How can I break the habits I developed while I was depressed?
August 10, 2013 9:41 PM   Subscribe

About two years ago, I started a very effective course of cognitive behavioral therapy that helped me understand my depression and change my negative, self-critical thinking. Recently, I've began noticing that even though how I think about myself has changed, I haven't done anything to change the isolated, unhealthy lifestyle I developed back when I was depressed. Now that I'm out of therapy, what can I do to break these habits that contribute to depression?

For background, I'm a guy in his early 30's with a steady job, a long-term relationship, and a good family. I've dealt with depression off and on for about ten years now. My therapy involved meeting with a counselor every week for about six months. I learned the principles of CBT to avoid negative thought patterns, and even dug into the origins of why I've judged myself so harshly. It was one of the best things I've ever done for myself.

Since I left therapy about a year and a half ago, some things are much better. I no longer bombard myself with negative self-messaging about being stupid, weak, and ugly. I'm taking on new responsibilities at work and saving to buy a house in a year or two. I'm dating someone I love, with an eye towards a future together. I'm worried that relapsing into depression could damage or even lead to the loss of those things, and that's why I'm so bothered by my seeming inability to change bad habits that will only make me more vulnerable to falling into that hole again.

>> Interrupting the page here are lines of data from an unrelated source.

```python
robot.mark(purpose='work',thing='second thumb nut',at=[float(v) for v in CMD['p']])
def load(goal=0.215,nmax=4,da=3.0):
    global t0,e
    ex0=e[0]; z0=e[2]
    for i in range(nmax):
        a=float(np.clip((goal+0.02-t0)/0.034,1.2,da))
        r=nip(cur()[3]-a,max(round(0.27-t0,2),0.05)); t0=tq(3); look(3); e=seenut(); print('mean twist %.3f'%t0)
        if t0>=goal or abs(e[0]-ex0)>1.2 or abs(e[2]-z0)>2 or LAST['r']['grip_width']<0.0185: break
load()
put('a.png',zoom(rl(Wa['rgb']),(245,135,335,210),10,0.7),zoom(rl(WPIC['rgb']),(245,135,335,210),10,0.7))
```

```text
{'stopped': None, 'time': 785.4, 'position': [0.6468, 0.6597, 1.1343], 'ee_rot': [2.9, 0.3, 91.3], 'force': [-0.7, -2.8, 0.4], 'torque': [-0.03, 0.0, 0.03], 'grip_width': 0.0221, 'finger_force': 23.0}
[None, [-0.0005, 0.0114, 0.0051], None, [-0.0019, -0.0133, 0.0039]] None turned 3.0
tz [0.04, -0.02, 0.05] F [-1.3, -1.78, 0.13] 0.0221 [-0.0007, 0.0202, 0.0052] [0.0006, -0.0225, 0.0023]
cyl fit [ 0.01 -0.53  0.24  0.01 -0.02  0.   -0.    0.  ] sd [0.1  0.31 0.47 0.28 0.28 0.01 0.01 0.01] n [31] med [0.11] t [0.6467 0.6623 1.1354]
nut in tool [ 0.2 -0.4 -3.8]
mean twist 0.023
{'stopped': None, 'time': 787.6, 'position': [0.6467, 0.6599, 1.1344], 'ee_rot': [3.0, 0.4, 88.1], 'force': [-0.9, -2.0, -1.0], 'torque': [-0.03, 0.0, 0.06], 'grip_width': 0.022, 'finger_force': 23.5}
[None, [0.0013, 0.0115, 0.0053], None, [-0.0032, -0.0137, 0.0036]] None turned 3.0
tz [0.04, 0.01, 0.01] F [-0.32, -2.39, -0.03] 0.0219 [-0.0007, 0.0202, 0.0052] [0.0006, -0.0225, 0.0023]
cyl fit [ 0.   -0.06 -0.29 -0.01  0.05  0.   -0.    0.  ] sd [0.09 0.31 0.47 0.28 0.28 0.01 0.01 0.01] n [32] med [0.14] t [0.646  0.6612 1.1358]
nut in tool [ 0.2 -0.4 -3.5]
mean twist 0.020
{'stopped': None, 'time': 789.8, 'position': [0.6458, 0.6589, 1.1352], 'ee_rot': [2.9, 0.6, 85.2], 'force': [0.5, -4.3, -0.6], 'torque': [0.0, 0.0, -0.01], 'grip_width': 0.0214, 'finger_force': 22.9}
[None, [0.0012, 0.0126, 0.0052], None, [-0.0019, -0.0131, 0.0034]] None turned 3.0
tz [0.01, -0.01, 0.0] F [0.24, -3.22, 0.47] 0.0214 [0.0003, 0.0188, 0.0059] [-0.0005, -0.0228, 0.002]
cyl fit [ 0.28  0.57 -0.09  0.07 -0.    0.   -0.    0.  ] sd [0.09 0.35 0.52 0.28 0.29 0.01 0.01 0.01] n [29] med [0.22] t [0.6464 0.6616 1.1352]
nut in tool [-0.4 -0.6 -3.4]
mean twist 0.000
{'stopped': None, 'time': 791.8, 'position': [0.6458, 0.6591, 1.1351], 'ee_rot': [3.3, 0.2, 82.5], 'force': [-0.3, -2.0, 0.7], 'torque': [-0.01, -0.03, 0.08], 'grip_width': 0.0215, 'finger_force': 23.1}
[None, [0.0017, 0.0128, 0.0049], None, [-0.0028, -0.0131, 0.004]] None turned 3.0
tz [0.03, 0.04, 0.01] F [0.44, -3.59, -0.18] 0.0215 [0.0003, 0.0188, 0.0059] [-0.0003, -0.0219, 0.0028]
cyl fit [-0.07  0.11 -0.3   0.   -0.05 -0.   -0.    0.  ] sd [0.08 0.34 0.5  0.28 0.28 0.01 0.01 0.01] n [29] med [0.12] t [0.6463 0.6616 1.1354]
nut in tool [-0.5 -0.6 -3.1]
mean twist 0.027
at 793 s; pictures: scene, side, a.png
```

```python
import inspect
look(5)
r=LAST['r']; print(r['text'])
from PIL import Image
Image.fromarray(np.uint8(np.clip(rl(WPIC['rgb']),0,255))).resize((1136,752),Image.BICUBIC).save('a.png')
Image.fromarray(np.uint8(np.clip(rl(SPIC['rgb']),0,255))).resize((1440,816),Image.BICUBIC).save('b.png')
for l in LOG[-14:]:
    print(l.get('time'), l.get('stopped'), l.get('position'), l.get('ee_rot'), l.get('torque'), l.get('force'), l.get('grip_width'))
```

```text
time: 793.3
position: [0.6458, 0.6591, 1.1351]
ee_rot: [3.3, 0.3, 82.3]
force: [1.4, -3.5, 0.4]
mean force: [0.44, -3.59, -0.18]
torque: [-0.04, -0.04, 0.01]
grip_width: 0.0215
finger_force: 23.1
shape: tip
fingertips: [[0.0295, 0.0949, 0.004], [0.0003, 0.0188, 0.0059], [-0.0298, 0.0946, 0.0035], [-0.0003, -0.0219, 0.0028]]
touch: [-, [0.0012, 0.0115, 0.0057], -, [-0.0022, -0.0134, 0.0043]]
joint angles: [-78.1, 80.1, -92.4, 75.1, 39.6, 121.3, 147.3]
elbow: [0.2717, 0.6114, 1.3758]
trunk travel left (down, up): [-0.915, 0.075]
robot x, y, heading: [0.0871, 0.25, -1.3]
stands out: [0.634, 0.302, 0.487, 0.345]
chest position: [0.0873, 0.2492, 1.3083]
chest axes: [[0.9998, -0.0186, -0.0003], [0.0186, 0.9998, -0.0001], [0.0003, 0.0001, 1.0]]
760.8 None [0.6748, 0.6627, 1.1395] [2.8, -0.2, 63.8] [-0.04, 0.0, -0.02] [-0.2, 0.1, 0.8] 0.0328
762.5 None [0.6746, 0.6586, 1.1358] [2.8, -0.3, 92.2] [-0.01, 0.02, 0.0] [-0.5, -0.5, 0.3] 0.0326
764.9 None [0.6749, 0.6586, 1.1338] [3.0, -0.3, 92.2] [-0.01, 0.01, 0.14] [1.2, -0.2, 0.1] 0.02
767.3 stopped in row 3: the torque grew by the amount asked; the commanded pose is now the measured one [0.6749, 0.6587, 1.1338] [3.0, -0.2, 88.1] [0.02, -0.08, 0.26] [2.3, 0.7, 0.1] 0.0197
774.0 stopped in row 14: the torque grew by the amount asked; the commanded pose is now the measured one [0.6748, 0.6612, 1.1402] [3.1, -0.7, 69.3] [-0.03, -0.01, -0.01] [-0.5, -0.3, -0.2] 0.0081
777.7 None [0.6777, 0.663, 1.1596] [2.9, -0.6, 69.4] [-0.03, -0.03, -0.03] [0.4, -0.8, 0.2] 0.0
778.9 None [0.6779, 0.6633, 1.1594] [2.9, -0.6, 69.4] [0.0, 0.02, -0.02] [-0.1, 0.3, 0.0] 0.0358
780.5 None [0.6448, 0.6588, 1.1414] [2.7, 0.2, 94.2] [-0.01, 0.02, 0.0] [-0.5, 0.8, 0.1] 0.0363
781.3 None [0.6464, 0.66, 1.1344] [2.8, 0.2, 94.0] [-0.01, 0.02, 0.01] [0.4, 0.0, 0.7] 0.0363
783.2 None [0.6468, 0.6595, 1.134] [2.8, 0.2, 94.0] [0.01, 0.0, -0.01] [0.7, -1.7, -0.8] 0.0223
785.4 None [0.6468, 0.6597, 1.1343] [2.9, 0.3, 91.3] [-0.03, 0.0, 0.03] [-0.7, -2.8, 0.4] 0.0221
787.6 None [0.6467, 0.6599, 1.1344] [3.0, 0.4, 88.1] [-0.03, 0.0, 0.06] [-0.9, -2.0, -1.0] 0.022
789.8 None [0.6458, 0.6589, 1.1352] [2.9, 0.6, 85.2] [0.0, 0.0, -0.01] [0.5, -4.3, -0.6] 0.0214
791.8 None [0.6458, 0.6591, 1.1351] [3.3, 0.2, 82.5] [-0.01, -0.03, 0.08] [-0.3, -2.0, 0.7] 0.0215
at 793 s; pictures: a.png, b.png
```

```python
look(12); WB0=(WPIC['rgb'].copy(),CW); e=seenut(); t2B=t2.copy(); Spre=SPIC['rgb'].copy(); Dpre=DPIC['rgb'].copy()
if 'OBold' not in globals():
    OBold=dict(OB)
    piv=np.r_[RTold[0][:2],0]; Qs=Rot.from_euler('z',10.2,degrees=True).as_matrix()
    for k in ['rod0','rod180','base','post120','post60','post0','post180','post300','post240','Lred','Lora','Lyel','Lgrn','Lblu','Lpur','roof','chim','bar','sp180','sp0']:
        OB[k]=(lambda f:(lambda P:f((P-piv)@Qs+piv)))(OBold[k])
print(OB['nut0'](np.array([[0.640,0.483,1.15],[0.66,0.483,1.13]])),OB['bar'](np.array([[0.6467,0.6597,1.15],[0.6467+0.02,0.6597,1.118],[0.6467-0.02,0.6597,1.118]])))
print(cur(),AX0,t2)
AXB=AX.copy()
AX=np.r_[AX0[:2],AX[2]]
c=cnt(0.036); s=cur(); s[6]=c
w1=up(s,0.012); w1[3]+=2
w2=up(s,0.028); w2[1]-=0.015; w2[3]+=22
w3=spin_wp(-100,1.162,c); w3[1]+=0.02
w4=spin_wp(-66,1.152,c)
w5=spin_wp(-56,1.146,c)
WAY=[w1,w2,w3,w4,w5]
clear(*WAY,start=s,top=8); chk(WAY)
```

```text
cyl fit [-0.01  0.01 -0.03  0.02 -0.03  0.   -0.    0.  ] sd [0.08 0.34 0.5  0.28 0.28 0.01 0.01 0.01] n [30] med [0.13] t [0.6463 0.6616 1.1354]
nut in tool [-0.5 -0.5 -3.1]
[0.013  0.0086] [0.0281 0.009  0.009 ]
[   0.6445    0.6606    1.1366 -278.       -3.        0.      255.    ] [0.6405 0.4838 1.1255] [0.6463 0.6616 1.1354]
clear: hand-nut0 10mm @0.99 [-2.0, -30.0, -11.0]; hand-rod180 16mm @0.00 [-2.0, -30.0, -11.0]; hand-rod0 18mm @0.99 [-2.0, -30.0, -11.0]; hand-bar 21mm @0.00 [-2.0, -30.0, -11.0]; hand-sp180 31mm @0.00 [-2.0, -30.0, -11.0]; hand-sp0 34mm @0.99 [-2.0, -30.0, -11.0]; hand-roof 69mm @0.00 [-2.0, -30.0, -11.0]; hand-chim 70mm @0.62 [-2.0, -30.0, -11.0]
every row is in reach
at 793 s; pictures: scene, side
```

I've developed such an unhealthy lifestyle that I'm not sure where to begin changing it. I haven't made a new platonic friend in about four years, and have no social life to speak of outside of my relationship. (There are people at work who I get along with very well, but they seem completely uninterested in being friends outside of the job. I'm no longer in contact with old friends who live several hours away, and haven't been for years.) I have no hobbies, and I waste a great deal of time most days on web surfing and watching TV. I have access to a gym, but I never exercise. My diet is very unhealthy, and I eat way too much fast food. I'm a bad procrastinator, and on some days it seems very hard to fold a load of laundry or empty the dishwasher, much less work on projects for my job. I know these habits set me up for depression, and sometimes I wonder if my feelings of social isolation and low energy are just the natural consequences of my bad habits, or if they're the sign of something larger. I'll resolve to fix one of these habits from time to time, but I never get very far before I fall back into the same behaviors.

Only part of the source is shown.